You can also control this value on whole Kuma deployment with the following Kuma CP configuration
KUMA_RUNTIME_KUBERNETES_SIDECAR_TRAFFIC_EXCLUDE_INBOUND_PORTS=1234
KUMA_RUNTIME_KUBERNETES_SIDECAR_TRAFFIC_EXCLUDE_OUTBOUND_PORTS=5678,8900
The default settings will exclude the SSH port 22
from the redirection, thus allowing the remote access to the host to be preserved. If the host is set up to use other remote management mechanisms, use --exclude-inbound-ports
to provide a comma separated list of the TCP ports that will be excluded from the redirection.
Execute kumactl install transparent-proxy --help
to see available options.
Reachable Services
By default, every data plane proxy in the mesh follows every other data plane proxy. This may lead to performance problems in larger deployments of the mesh. It is highly recommended to define a list of services that your service connects to.
apiVersion: apps/v1
kind: Deployment
metadata:
name: example-app
namespace: kuma-example
spec:
...
template:
metadata:
...
annotations:
# a comma separated list of kuma.io/service values
kuma.io/transparent-proxying-reachable-services: "redis_kuma-demo_svc_6379,elastic_kuma-demo_svc_9200"
spec:
containers:
...
type: Dataplane
mesh: default
name:
networking:
address:
inbound:
- port:
tags:
kuma.io/service: demo-client
transparentProxying:
redirectPortInbound: 15006
redirectPortOutbound: 15001
reachableServices:
- redis_kuma-demo_svc_6379
- elastic_kuma-demo_svc_9200
Transparent Proxy with eBPF (experimental)
Starting from Kuma 2.0 you can setup transparent proxy to use eBPF instead of iptables.

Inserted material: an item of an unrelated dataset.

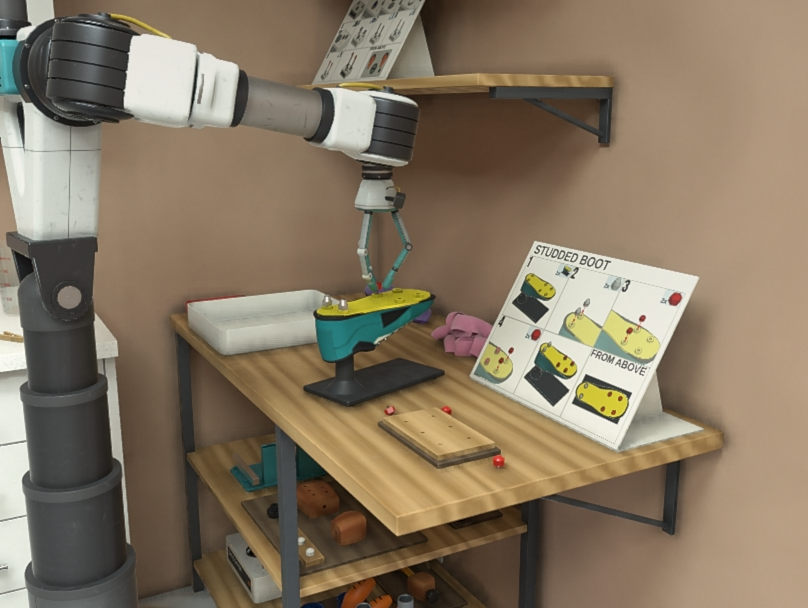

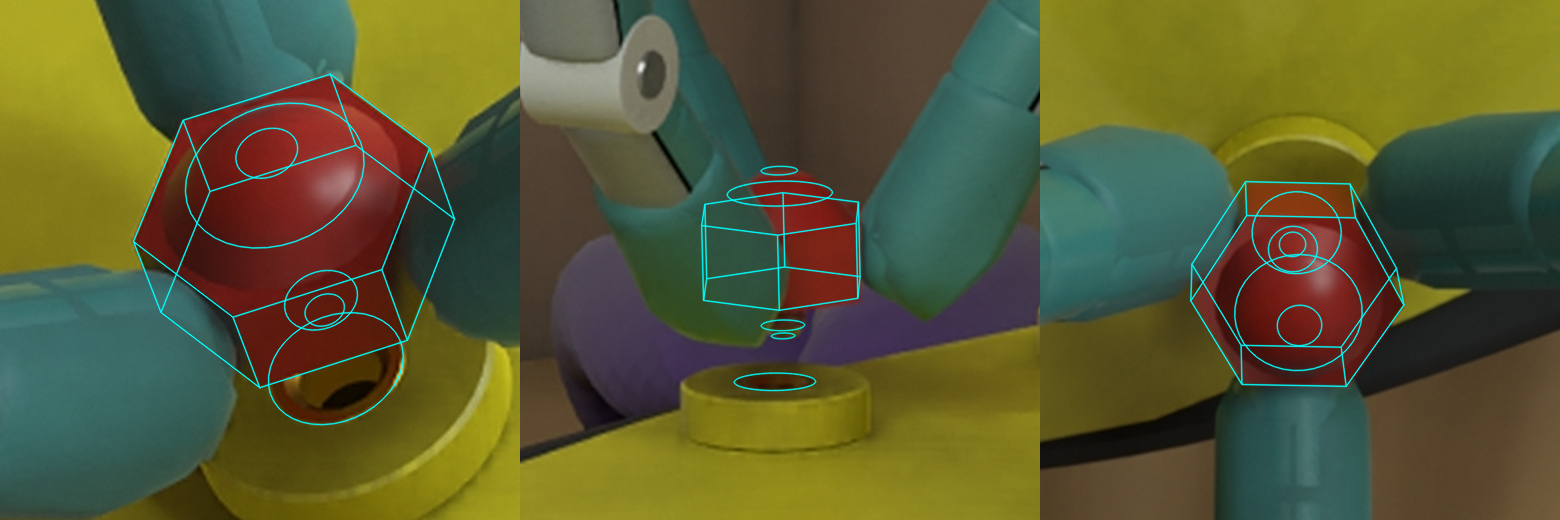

To use Transparent Proxy with eBPF your environment has to use Kernel >= 5.7
and have cgroup2
available
kumactl install control-plane \
--set "experimental.ebpf.enabled=true" | kubectl apply -f-
kumactl install transparent-proxy \
--experimental-transparent-proxy-engine \
--ebpf-enabled \
--ebpf-instance-ip <IP_ADDRESS> \
--ebpf-programs-source-path <PATH>
If your environment contains more than one non-loopback network interface, and you want to specify explicitly which one should be used for transparent proxying you should provide it using--ebpf-tc-attach-iface <IFACE_NAME>
flag, during transparent proxy installation.